SkyImageNet: Towards a large-scale sky image dataset for solar power forecasting (Proposals Track)
Yuhao Nie (Massachusetts Institute of Technology); Quentin Paletta (European Space Research Institute); Sherrie Wang (MIT)
Abstract
The variability of solar photovoltaic (PV) output, particularly that caused by rapidly changing cloud dynamics, challenges the reliability of renewable energy systems. Solar forecasting based on cloud observations collected by ground-level sky cameras shows promising performance in anticipating short-term solar power fluctuations.

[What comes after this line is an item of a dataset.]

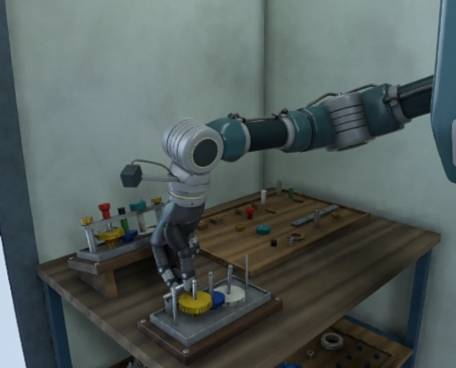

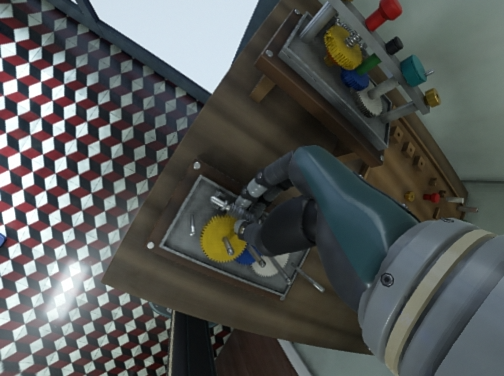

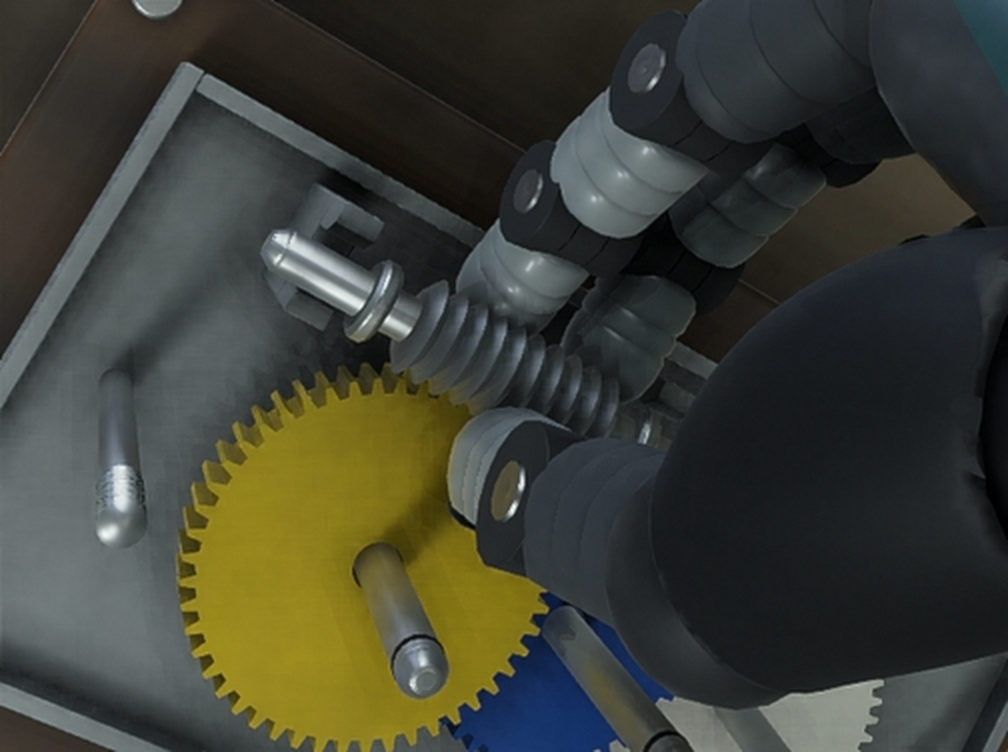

However, current deep learning methods often rely on a single dataset with limited sample diversity for training, and thus generalize poorly to new locations and different sky conditions. Moreover, the lack of a standardized dataset hinders the consistent comparison of existing solar forecasting methods. To close these gaps, we propose to build a large-scale standardized sky image dataset --- SkyImageNet --- by assembling, harmonizing, and processing suitable open-source datasets collected in various geographical locations. An accompanying python package will be developed to streamline the process of utilizing SkyImageNet in a machine learning framework. We hope that the outcomes of this project will foster the development of more robust forecasting systems, advance the comparability of short-term solar forecasting model performances, and further facilitate the transition to the next generation of sustainable energy systems.